How is a company carbon footprint calculated?+
A company carbon footprint is built in a defined sequence. First the organisational and operational boundary is set, deciding which sites and which scopes are included. Next, activity data is collected, such as fuel use, purchased electricity, business travel and purchased goods. Each activity is then multiplied by an appropriate emission factor to convert it into carbon dioxide equivalent. The results are summed across Scope 1, Scope 2 and Scope 3 into a single inventory, which is reviewed and reported. That inventory becomes the baseline for reduction planning.
How much does a carbon footprint assessment cost?+
The cost depends on the breadth of the engagement rather than a fixed rate. The main drivers are the boundary and number of sites, whether Scope 3 value chain emissions are included, the quality and availability of activity data, and the reporting standard the inventory must satisfy. A focused Scope 1 and Scope 2 inventory for a single site is a smaller engagement than a full Scope 3 assessment across multiple facilities. A short scoping conversation produces a tailored estimate.
How long does a carbon footprint assessment take?+
The timeline is engagement dependent. It is shaped by how readily activity data can be gathered, how wide the boundary is, the number of facilities and whether Scope 3 is in scope. A single site Scope 1 and Scope 2 inventory is quicker than a multi site assessment that traces Scope 3 emissions through the value chain. Data availability is usually the largest factor, so early data collection shortens the overall engagement.
How does a carbon footprint support CBAM, ESG and other reporting?+
A measured greenhouse gas inventory is the common evidence base several reporting tracks draw on. For exporters of covered goods, embedded emissions data supports CBAM compliance and the CBAM cost calculator. Product level footprints align with life cycle assessment under ISO 14067. The same Scope 1, Scope 2 and Scope 3 data feeds business responsibility and sustainability reporting and wider ESG disclosure, so one accounting exercise serves compliance, reporting and reduction together.

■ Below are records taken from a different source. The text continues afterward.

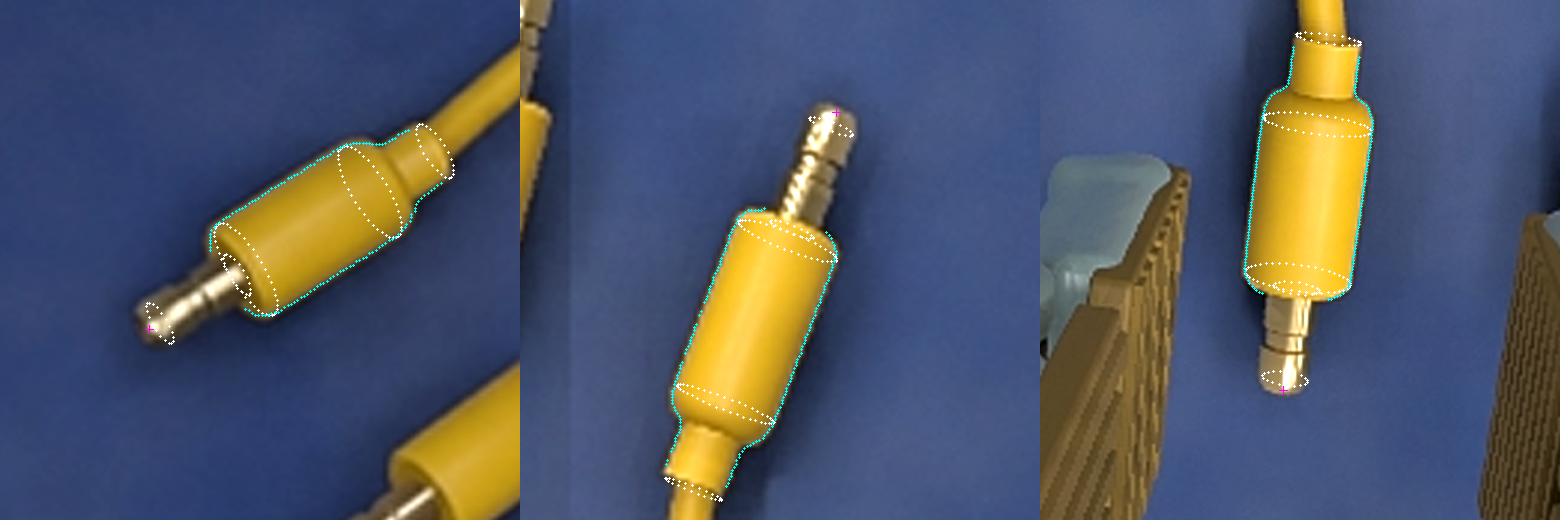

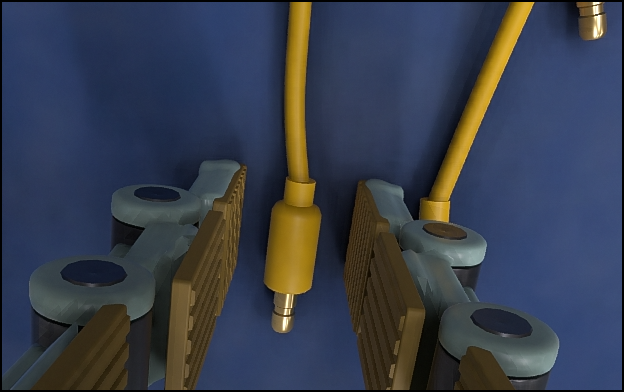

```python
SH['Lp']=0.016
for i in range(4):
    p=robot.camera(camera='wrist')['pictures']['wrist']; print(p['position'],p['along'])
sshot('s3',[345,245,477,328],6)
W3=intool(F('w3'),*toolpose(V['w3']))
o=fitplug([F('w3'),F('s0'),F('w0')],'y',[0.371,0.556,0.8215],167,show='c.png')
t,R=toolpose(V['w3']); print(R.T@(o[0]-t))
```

What is a corporate or organisational carbon footprint?+
A corporate or organisational carbon footprint is the total greenhouse gas emissions of a whole entity, an office, a campus, a company or an institution, measured across an organisational boundary for a reporting year. It consolidates Scope 1, Scope 2 and Scope 3 sources into a single inventory and answers how much the organisation emits overall. It differs from a product carbon footprint, which is narrower and traces the emissions of one product or service across its life cycle under ISO 14067. The organisational footprint is the basis for reporting and reduction targets, while the product footprint informs specific goods and their disclosures, and many organisations measure both.
How is a carbon footprint independently verified or assured?+
Independent verification, also called third party assurance, has a qualified body that did not prepare the inventory check it against a recognised standard so stakeholders can rely on the figure. For greenhouse gas statements this assurance is commonly performed to ISO 14064-3, the standard that sets out how a GHG assertion is validated and verified. The verifier reviews the boundary, the activity data, the emission factors and the calculations, tests a sample of evidence, and issues an opinion at a stated level of assurance. A verified inventory carries more weight with investors, buyers and regulators than an unverified one, and a well documented GHG inventory built to the GHG Protocol and ISO 14064 is what makes that verification straightforward.
What is the difference between an organisational and a product carbon footprint?+
An organisational carbon footprint measures the total emissions of a whole entity for a reporting year across an organisational boundary, consolidating Scope 1, Scope 2 and Scope 3 to the GHG Protocol, GRI and ISO 14064. A product carbon footprint is narrower and different in method: it traces the emissions of a single product or service across its life cycle, from raw materials to end of life, and follows life cycle assessment under ISO 14067. Many organisations need both, the organisational footprint for reporting and targets, and the product footprint for specific goods and disclosures.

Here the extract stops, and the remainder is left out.